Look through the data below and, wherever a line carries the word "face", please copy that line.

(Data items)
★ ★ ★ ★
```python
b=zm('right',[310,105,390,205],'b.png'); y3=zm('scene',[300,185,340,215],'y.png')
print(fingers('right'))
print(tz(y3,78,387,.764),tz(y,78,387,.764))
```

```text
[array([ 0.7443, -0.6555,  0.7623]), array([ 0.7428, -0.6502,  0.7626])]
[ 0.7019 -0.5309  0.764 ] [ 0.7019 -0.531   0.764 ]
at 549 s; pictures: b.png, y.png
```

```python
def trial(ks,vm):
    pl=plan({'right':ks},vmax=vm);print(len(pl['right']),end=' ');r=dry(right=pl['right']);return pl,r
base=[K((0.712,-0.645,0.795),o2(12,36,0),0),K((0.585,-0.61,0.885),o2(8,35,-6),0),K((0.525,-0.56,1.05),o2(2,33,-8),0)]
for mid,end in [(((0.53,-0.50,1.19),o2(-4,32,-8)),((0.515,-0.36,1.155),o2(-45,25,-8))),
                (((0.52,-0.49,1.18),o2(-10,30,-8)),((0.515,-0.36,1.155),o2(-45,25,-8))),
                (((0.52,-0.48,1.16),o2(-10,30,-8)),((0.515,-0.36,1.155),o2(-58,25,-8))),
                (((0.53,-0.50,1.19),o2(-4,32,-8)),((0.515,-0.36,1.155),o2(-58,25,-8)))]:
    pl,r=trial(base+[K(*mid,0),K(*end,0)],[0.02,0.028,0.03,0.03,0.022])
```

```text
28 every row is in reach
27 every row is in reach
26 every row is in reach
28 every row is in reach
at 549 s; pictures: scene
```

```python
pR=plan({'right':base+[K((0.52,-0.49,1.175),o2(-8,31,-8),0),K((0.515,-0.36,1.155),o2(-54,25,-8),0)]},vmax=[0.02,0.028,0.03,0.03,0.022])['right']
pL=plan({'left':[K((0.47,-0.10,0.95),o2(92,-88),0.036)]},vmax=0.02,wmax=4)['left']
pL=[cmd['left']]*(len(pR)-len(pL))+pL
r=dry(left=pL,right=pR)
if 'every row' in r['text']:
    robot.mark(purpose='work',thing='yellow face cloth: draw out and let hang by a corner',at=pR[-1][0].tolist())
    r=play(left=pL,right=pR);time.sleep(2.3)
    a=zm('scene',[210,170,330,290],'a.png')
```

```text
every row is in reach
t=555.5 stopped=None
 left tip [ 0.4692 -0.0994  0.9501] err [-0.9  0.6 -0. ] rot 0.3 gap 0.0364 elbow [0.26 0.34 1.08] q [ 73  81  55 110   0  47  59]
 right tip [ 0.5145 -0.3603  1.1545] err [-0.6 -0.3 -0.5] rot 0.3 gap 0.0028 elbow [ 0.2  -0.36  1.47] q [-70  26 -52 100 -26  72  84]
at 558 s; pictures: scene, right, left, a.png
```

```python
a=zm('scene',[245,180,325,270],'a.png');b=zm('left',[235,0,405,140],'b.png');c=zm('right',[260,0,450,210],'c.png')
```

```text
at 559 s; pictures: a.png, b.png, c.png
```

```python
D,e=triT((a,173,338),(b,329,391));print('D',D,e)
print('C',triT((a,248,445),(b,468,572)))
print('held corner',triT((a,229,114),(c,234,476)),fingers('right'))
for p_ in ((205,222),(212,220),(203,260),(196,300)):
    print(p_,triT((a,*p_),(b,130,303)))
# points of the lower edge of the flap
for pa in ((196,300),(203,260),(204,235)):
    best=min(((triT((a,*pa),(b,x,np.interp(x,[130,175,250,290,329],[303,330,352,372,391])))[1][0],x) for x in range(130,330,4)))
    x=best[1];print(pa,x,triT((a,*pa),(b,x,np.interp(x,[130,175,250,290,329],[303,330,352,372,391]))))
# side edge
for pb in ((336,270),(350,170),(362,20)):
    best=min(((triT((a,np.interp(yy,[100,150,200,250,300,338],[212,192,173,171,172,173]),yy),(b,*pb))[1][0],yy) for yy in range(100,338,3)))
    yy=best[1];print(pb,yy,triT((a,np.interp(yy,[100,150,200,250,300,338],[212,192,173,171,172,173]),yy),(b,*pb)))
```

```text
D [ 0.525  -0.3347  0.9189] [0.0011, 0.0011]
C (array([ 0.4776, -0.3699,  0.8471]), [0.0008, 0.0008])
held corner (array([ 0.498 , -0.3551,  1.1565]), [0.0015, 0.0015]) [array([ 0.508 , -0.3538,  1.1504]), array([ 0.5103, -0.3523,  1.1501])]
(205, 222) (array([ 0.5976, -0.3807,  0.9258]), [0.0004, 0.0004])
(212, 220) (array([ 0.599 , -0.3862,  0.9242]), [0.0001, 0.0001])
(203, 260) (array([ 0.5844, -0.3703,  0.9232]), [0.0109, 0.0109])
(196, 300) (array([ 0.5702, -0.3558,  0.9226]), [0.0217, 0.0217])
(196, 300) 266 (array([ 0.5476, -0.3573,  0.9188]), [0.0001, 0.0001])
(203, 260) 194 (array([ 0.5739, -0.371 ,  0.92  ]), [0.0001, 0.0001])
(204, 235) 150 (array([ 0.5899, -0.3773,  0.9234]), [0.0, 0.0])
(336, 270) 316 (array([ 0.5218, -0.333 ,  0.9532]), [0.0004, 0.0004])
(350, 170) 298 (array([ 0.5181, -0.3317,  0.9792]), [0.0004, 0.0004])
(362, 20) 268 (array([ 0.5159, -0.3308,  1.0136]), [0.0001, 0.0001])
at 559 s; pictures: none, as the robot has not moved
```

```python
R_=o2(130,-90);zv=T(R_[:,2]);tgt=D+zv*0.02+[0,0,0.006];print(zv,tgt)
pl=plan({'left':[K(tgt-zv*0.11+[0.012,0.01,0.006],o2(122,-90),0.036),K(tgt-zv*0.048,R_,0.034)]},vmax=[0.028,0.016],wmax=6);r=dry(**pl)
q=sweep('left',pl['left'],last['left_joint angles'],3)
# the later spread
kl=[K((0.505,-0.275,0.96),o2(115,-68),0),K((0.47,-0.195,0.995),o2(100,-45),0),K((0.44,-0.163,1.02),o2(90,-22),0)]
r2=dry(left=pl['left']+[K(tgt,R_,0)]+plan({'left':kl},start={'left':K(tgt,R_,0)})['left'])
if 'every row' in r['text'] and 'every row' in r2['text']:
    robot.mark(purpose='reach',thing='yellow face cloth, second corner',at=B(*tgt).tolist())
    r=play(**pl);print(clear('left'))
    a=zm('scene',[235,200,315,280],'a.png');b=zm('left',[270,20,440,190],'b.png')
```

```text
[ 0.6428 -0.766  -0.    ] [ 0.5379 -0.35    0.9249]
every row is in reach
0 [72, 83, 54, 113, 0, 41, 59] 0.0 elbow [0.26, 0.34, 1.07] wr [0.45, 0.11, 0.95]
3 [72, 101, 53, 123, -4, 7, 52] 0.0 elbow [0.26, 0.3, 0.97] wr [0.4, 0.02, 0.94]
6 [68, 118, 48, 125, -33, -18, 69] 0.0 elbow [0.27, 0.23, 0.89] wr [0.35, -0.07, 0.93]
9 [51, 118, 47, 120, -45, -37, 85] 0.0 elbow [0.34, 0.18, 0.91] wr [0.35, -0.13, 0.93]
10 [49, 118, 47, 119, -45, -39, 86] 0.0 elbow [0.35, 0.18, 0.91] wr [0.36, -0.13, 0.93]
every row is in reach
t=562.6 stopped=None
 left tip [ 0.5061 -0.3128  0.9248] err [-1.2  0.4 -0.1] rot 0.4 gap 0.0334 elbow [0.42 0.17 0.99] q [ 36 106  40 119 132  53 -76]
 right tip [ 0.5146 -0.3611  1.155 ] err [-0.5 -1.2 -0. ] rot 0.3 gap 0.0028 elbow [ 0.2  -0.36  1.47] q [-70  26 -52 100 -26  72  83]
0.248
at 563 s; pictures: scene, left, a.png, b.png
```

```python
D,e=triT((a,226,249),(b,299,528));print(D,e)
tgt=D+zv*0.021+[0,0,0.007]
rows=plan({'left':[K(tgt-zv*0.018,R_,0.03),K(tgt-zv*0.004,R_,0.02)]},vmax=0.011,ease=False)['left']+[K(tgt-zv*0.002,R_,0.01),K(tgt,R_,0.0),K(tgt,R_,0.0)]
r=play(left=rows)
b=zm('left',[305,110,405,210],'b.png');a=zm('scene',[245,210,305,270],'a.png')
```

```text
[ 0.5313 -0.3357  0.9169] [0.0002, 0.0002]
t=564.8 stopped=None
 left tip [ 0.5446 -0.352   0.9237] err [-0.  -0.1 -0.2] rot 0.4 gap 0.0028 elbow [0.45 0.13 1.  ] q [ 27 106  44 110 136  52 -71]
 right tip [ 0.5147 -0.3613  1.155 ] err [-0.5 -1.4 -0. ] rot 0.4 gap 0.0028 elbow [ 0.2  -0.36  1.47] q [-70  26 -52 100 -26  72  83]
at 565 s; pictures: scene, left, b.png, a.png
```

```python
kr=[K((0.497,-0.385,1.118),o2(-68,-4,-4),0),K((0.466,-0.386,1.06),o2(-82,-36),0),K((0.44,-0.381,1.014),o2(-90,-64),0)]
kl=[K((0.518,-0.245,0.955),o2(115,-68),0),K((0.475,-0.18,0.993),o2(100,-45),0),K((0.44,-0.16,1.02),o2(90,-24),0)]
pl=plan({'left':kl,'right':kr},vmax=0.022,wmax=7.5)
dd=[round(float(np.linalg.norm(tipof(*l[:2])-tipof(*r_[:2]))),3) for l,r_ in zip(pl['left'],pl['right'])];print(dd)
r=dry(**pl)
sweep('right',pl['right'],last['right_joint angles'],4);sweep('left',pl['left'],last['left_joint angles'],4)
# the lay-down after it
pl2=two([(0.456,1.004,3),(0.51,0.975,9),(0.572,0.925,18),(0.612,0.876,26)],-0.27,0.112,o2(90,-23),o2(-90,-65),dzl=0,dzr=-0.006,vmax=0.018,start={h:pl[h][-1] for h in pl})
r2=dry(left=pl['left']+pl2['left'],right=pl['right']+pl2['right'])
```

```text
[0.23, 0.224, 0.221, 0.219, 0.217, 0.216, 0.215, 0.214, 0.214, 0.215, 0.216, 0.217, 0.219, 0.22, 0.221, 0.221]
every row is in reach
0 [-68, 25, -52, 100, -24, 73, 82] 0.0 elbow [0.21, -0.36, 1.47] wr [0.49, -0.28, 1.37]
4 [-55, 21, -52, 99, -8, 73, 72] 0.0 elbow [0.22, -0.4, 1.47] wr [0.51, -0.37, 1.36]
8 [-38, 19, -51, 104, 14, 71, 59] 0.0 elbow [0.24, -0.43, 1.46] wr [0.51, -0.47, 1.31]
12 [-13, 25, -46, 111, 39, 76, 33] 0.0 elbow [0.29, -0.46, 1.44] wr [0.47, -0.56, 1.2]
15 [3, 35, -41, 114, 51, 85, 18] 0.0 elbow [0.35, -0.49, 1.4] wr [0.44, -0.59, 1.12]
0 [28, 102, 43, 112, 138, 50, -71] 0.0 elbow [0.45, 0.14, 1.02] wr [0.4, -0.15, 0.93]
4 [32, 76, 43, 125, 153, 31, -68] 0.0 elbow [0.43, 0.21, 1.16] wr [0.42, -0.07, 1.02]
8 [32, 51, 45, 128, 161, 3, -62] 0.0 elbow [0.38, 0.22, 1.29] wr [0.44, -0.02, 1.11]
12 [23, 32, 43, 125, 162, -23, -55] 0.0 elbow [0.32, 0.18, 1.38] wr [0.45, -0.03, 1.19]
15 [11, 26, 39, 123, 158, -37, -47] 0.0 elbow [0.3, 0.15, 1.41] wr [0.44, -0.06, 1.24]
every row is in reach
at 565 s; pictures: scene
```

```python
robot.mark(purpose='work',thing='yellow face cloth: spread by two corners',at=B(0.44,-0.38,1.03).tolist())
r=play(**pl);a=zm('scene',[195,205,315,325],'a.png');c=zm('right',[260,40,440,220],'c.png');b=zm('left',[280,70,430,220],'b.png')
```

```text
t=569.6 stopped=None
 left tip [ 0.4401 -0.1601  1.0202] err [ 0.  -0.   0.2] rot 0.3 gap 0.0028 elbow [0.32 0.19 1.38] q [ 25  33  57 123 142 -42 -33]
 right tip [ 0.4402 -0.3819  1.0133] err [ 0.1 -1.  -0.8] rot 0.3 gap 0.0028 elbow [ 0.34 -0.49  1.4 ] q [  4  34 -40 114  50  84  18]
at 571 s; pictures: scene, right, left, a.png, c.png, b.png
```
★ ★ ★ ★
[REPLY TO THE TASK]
    robot.mark(purpose='work',thing='yellow face cloth: draw out and let hang by a corner',at=pR[-1][0].tolist())
    robot.mark(purpose='reach',thing='yellow face cloth, second corner',at=B(*tgt).tolist())
robot.mark(purpose='work',thing='yellow face cloth: spread by two corners',at=B(0.44,-0.38,1.03).tolist())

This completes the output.